Some of you may know Tim, our Beardless Keeper of Keys and Grounds here at AgileBits. Tim and his team keep everything running smoothly. The servers are serving happily and the networks are flowing gracefully. Tim is also the administrator of our company team on 1Password.com.
Tim can script and automate with the best of them, and from the moment he got a preview of op
, the DevOps team began bombarding us with feedback. One of the first things he asked for was the ability to create vaults, so we added that right away. But we knew we could still do more for Tim – after all he was on the nice list this year – so we got him some new toys to play with. If you’re too excited to read more, you can just start playing with op
0.2 now. To find out more, read on.
Vault into the new year
Our first gift to Tim was more control over vault access. He can now use op
to add users to vaults, remove users from vaults, and even delete vaults.
So when Dave told Tim about a new project (codenamed Honey Badger), it was easy to set things up.

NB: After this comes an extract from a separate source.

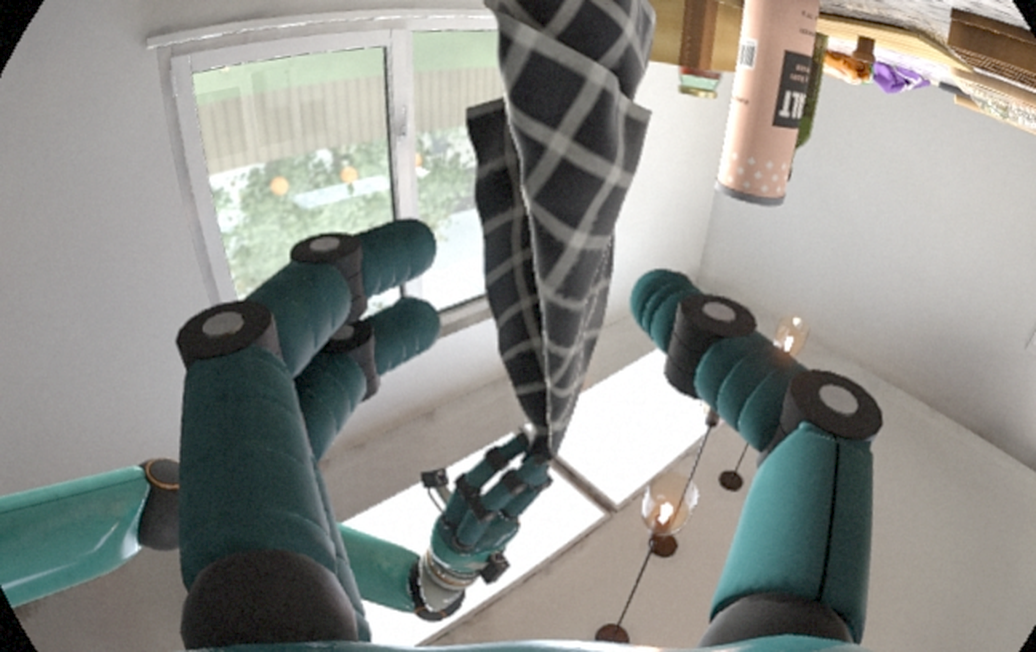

Dave needed two developers, Chris and Betty, as well as one of our designers, Matt, involved in the project. With the command-line tool, Tim can switch to his terminal and do this right away. After he signs in, he can create the vault needed for the project:
op create vault "Honey Badger"
But this is old news! He’s been creating vaults for months now. What’s new is that he can now give everyone involved access to that vault:
op add "Chris Meek" "Honey Badger"
op add "Betty Da" "Honey Badger"
op add "Matt Davey" "Honey Badger"
Tim can even create a script to take a list of email addresses and add everyone to the vault at once:
#!/bin/bash
# Usage: add-everyone.sh "Honey Badger" < emailaddresses.txt
while read p; do
op add $p $1
done
After Matt is done designing project Honey Badger, it’s just as simple to remove him from the vault:
op remove "Matt Davey" "Honey Badger"
When everyone is done with the project, Tim can use op delete vault "Honey Badger"
and move on to his next gift.
New year, new groups
The next gift we gave Tim was control over group membership. He can now use op
to create and delete groups and choose who belongs to them.

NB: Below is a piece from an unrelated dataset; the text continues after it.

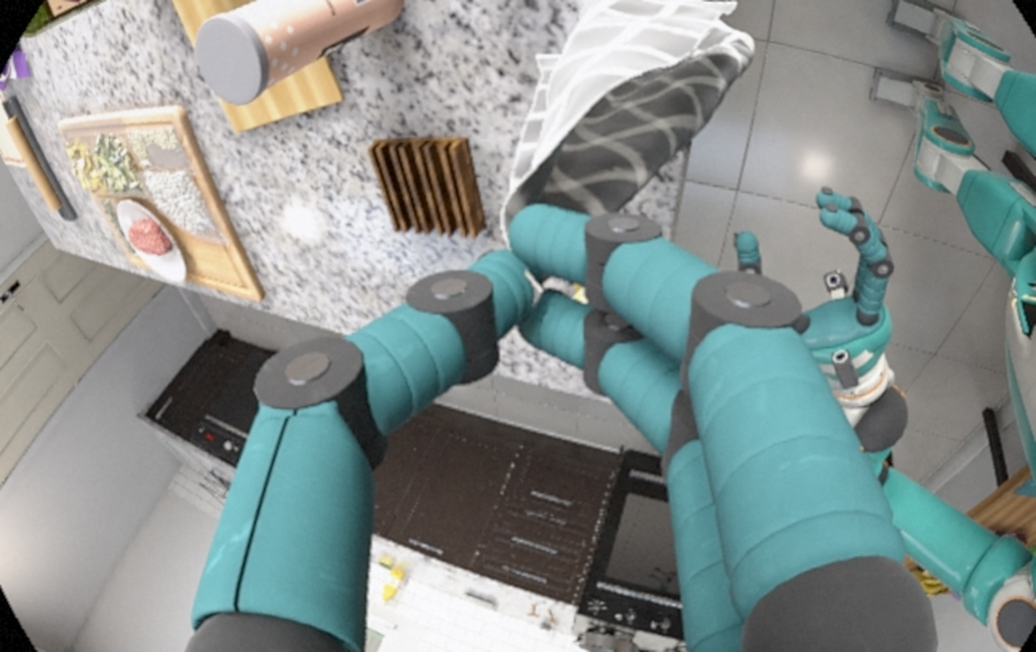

When Dave told Tim that Wendy was moving from the support team to the design team, Tim just casually sipped his cocoa. He knew this would be trivial. We already have groups set up for both teams, so he just ran two commands:
op remove "Wendy Appleseed" "Support"
op add "Wendy Appleseed" "Design"
Tim can also create and remove groups with op create group
and op delete group
if ever he needs to.
Resolve to level up your skills
The holidays may be over, but we have a feeling Tim will be playing with his new toys for many days to come. If you want to level up your own skills, head over to download this latest release and read the full documentation on our support site.
Then pop in to the 1Password Support forum to let us know what you think. You’re all on our nice list, and we love hearing from you. Your feedback after the initial public beta was instrumental in shaping this release.
We’re incredibly excited to continue work on this tool, as it gives you access and control over your 1Password data in a way that’s never been possible before.